Despite what appears to be an ongoing hatred for bitcoin and endless attempts to rid itself of the world’s number one digital currency by market cap, China still holds a rather strong position in the crypto market.

China Still Hosts a Lot of Mining

Just over a year ago, China shocked the world by announcing that it was going to end all bitcoin and crypto mining operations within its borders and it declared the process of extracting units from the blockchain illegal. The orders came fresh from Beijing, the capital of the nation, and regulators said that this was all part of an attempt to make China more carbon neutral and to end pollution.

Many people reacted negatively to the news. China was home to, at that point, about 60-70 percent of the world’s crypto mining companies, but now it looked like from one night to the next, they were all either going to have to shut down or move to other nations they had never understood or seen before just to keep their businesses running. It didn’t seem fair, and above all, it didn’t seem warranted.

From there, however, things took an even uglier turn when China announced it was also ending crypto trading practices within its borders, and that people would no longer be able to buy, sell, trade, or even hold assets like bitcoin any further. The entire industry was outlawed, and those caught practicing within its confines would face either jail time or financial penalties.

With all this in mind, it seems China ultimately ended any crypto activity on its turf, but that’s not quite true, and a new report suggests that China still accounts for about 20 percent of the world’s overall bitcoin hash rate, meaning many miners in China have refused to leave and are continuing their operations without fail.

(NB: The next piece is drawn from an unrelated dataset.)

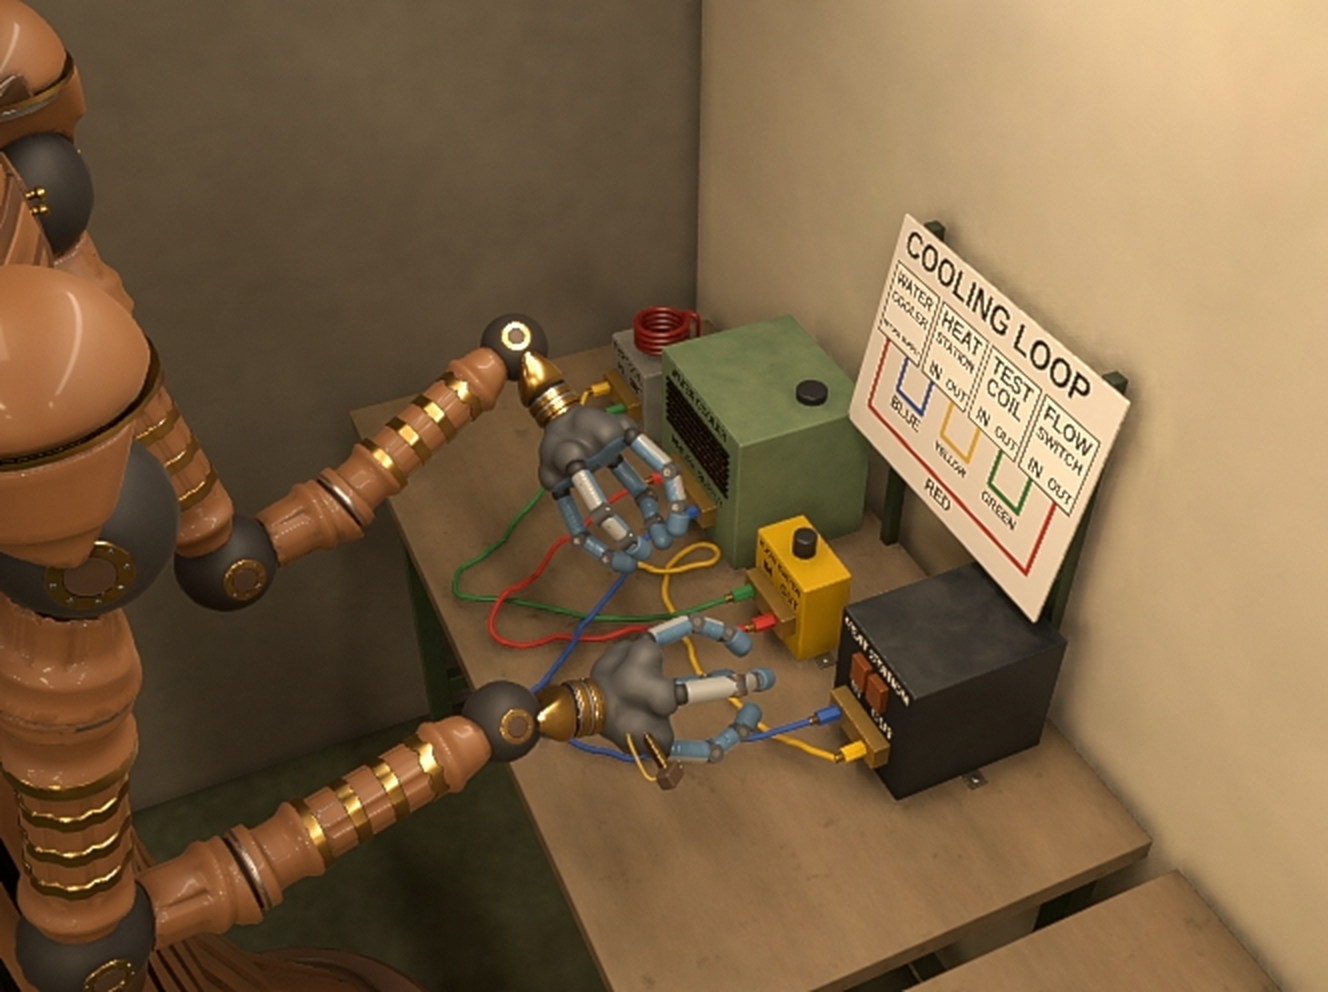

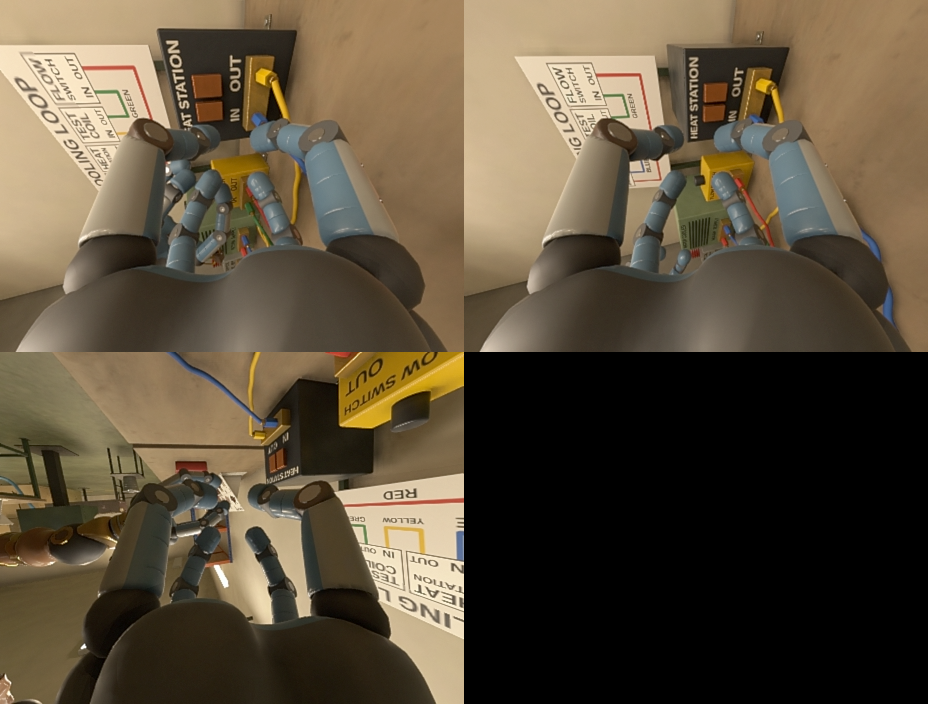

Many Are Refusing to Leave

Hash rate determines how many computers are contributing to the network. When one considers the fact that 20 percent amounts to one fifth, China is still holding a rather prevalent spot in the world of crypto and BTC mining. Over the past 14-15 months however, it has lost its number one position to regions like Kazakhstan and Texas, as many crypto miners contributing to the China exodus have made their way to these regions to take advantage of various economic opportunities and the cheap electricity they offer.

But what can be said of the miners in China that have refused to leave? What of all the miners that have remained despite the potential for legal consequences down the line? Are they brave or are they foolish? Are they so committed to the bitcoin dream or simply sticking around to show that nobody tells them what to do? Well… Perhaps it’s a combination of everything.